Mi padre nació el 30 de enero de 1940. Voy a poner aquí el capítulo en el que le describí en una novela que nunca llegué a terminar. Le he descrito muchas veces, pero… hoy no es posible mucho más.
«Una de las personas a las que más admiro (y no digo más por no recabar en el superlativo, sin más) es mi padre. No es por nada especial, en principio. No me gustaría ser como él, en ningún caso, ni llevar la vida que él ha llevado. No estoy de acuerdo con la mayoría de sus planteamientos, ni políticos ni vitales en general.
Sé que de joven practicó boxeo, y recuerdo cómo de pequeño me gustaba sentarme en el suelo a mirar cómo él leía, tumbado en el sofá, boca arriba, sosteniendo el libro con un brazo derecho enorme, solido, sencillamente intratable. Él leía tumbado y no se daba cuenta de cómo yo le miraba, o fingía no verme. También le veía así, en la misma postura, tumbado en la cama de matrimonio, el mismo brazo de popeye el marino. Yo siempre distinguí (mi cruz a lo largo de toda mi vida) entre ángeles caídos y lectores, y el brazo enorme me parecía caído hasta el extremo, todo un contrasentido cuando veía el libro, extrañas compañías. Yo ahí debía tener tres años (mi único recuerdo de la infancia que no ha sido extraído, a posteriori, de los álbumes de la puerta de abajo del mueble del salón). Cuando llegué a prescolar me leí las cinco cartillas en un tiempo record, y me tuve que llevar libros de casa para terminar el curso. Nunca he dejado de leer, he tenido bajones, pero jamás lo he dejado completamente.
Y sé que es por esa imagen, por la del brazo de mi padre sosteniendo un libro.
Pero no es por eso por lo que le admiro, por lo que es, quizá, la persona que más admiro. No. Equivocado o no, mi padre siempre tuvo valores a modo de genes (modifican el mundo exterior pero jamás se ven alterados por él en lo más mínimo). Fue con sus valores a todas partes. No le salió demasiado bien, quizá ni siquiera ahora le esté saliendo demasiado bien. Pero siempre fue un hombre íntegro (y no quiero decir con ello que no hiciera burradas, más bien al contrario, pero siempre dentro del campo delimitado por esos valores).
Cuando quedé finalista en un premio de relatos por primera vez, me editaron en un librillo. Coincidió con sus bodas de plata. Le escribí una dedicatoria en la primera página diciéndole todo lo que siento, cuánto le admiro. No se lo pude dar. Hay barreras que son muy jodidas de traspasar. Hay bloqueos que no se rompen tan fácilmente como me gustaría. Todavía tengo el libro, y la dedicatoria, en la estantería. No pierdo la esperanza. Algún día se lo daré.

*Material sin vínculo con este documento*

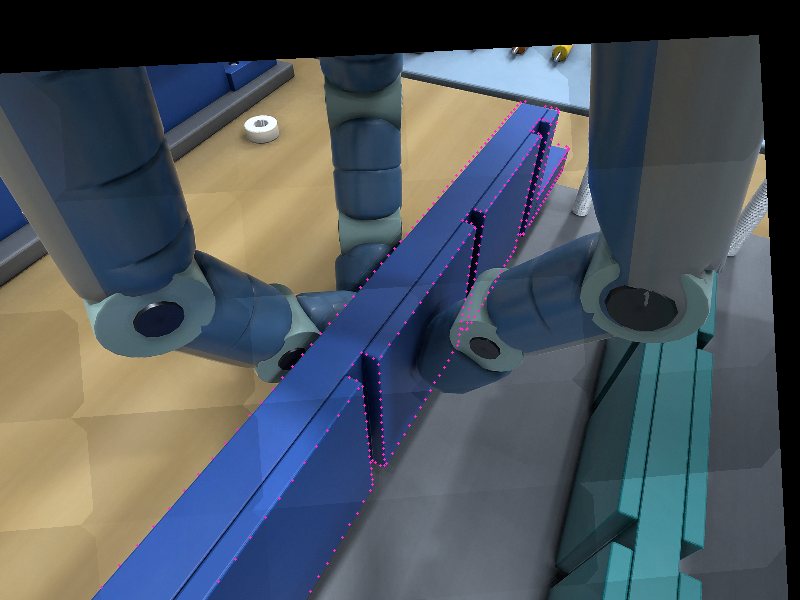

Cuando me fui a vivir a Canarias durante un tiempo (tendría yo veinte años escasos) me regaló un reloj. Estábamos solos en casa. Me lo dió y me dijo: para que no puedas evitar acordarte de mí, cabrón. Me partió en dos, o en cien mil pedazos. Me inventé una cita, le dije que había quedado, que me tenía que ir. Estuve dando vueltas a la manzana cercana hasta que imaginé que habrían vuelto todos a casa. No podía enfrentarme con aquel abrazo, el que le tenía que haber dado después de recibir el reloj, después de recibir aquella frase manida y lapidaria (que se cargaba de sentido porque era él quien la decía, no por otra cosa). No, porque en ese segundo hubiera llorado todo el cariño que no di durante todos mis primeros veinte años a ese hombre. No hubiera estado bien llorar. No sé si él lo hubiera entendido. Yo siempre fui un llorón. Él no.
Una vez discutió con mi madre y cogió la puerta, y yo ya tenía la mochila preparada. Tomamos un café en el estudiante. No recuerdo de qué hablamos. Pero yo era el tipo de dieciséis años más feliz del mundo. Eso sí que lo recuerdo. Sólo quería estar con él. Con alguien tan entero. Con alguien con esos valores, como genes, que modifican el mundo al completo sin que el mundo pueda tocarles ni un pelo.»
Te daré un fuerte abrazo cuando te vuelva a ver, amigo.